Updated

Last weekend, television personality Jenny McCarthy was spotted cheering on her sister from the bleachers of a basketball game – only it wasn’t an ordinary basketball game. It was the debut of the Lingerie Basketball League, an offshoot of the wildly popular Lingerie Football League (LFL) which caused jaws to drop when it premiered with body-baring participants a few years ago.

And with barely-there uniforms and overtly sexual catch-phrases and play names like “Red Light Special,” it’s no surprise that it’s attracting some serious attention.

But while lingerie leagues may be revving interest in female sports, some experts argue that the over-sexualization of female athletes is hardly a new concept.

“It does seem as though the popularity of a particular women's sport is often unfortunately tied to how attractive its stars are,” Larry Tobin, former Vice President of Product for FOX Sports Interactive and co-creator of MindSports told FOX411’s Pop Tarts column. “ Mostly though, women's sports suffer from the same problems that most of the non-big four men's sports do. They are fighting for mind-share against long established leagues where a fan's team ties run deep, and it is very difficult to convert someone's time from one sport to another without an incredibly compelling story.”

Click here for more photos from X17 Online

Indeed, the examples of female sports organizations sexing up their images are many.

With the 2012 Olympics in London fast approaching, the Badminton World Federation decided earlier this year that the way to revive declining interest in the sport was to insist female competitors play in skirts or dresses, as opposed to shorts and sweatpants.

And several years ago, Sepp Blatter, soccer’s most senior administrator and president of the world governing body FIFA came under fire for suggesting female players wear “tighter shorts” and promote “a more female aesthetic” in an effort to increase the amount of eyeballs on the game.
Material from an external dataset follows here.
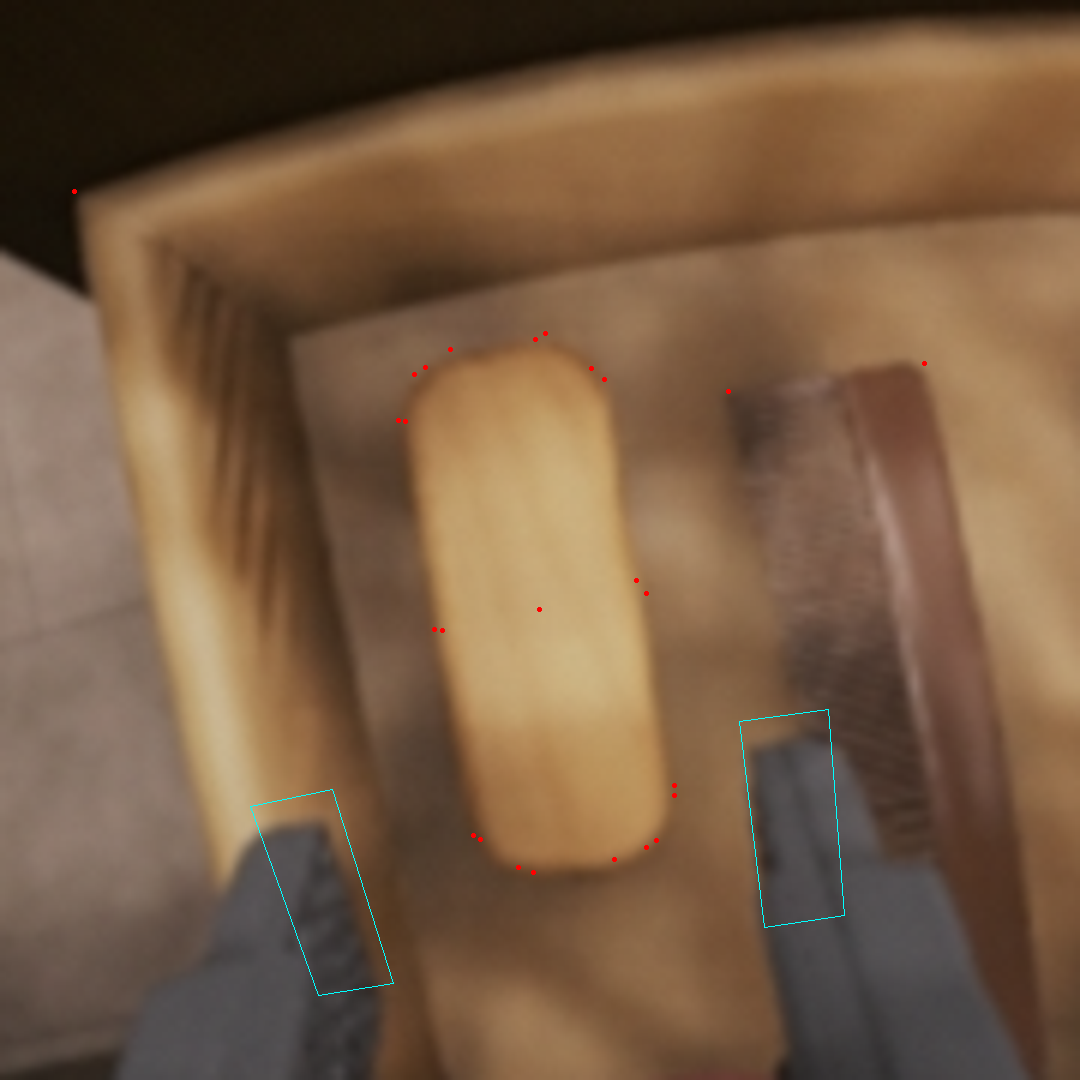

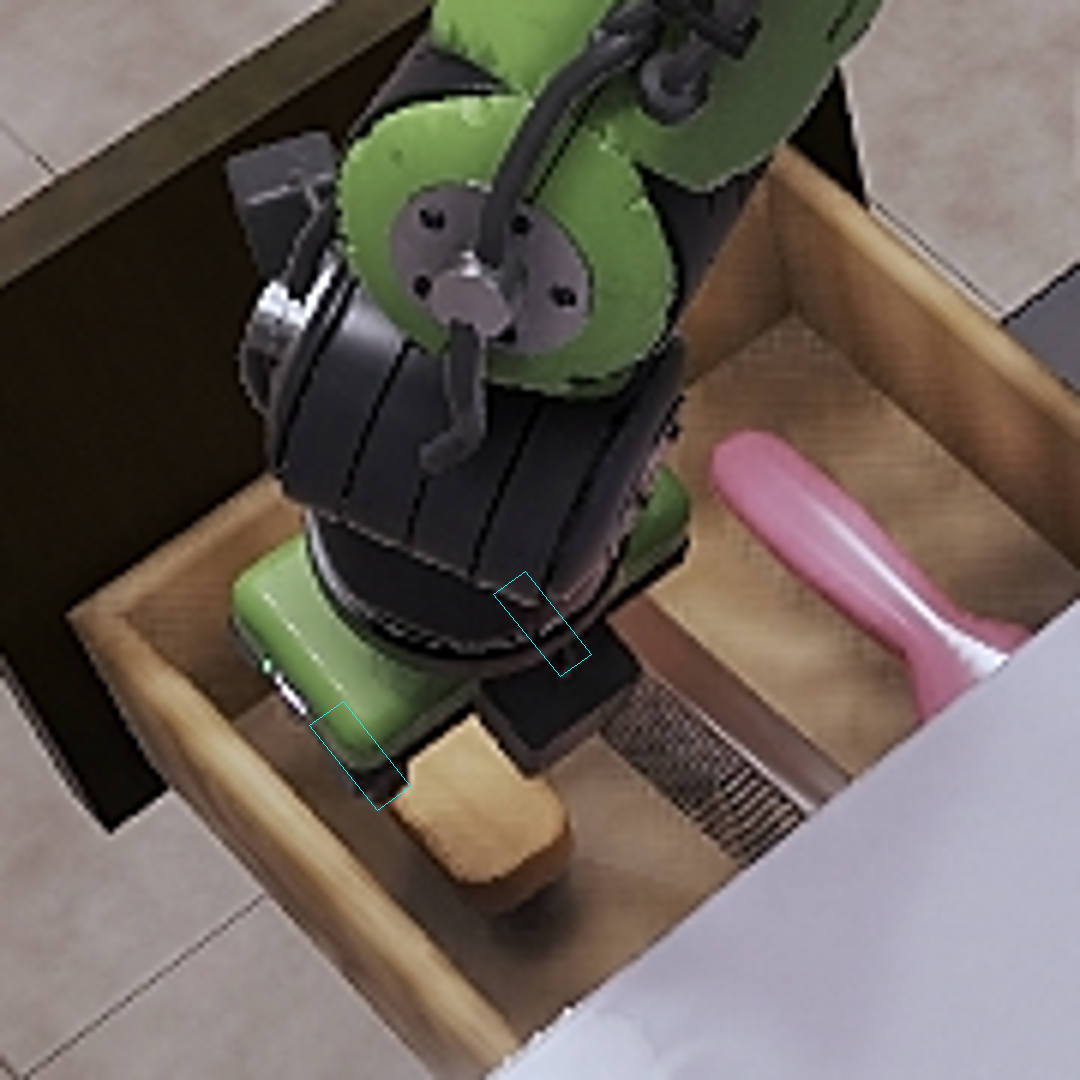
Then there’s beach volleyball where the ladies show off their taut and tanned figures in bikinis while their male counterparts dink and dive in loose-fitting tank tops and thigh-covering shorts. In gymnastics the young ladies take to the beam and bar in a Lycra leotard, while male competitors don  baggy shorts and/or snug floor-length pants..

So is showing some leg the only way the female leg of sports is ever going to garner mainstream attention?

“It’s not fair (for women to have to wear so little) but we all know sex sells,” said Jessica Hopkins, a dedicated Lingerie Football League player for Seattle Storm. “I'd much prefer to have my skin covered when playing tackle football on hard astro turf, but the lingerie/sexy aspect of our game is what gets people interested and once they come see us play.”

Angie Meyer, sports publicist and founder of the Glam Girls Guide to Sports, also defended the lingerie league as something more than hot chicks bopping about in nothing but their cotton coverings.

“On paper, it looks and sounds derogatory towards women,” she said. “However, when you sit down and watch the intense athleticism of these women, you learn the league is much more than a pretty powder-puff team.”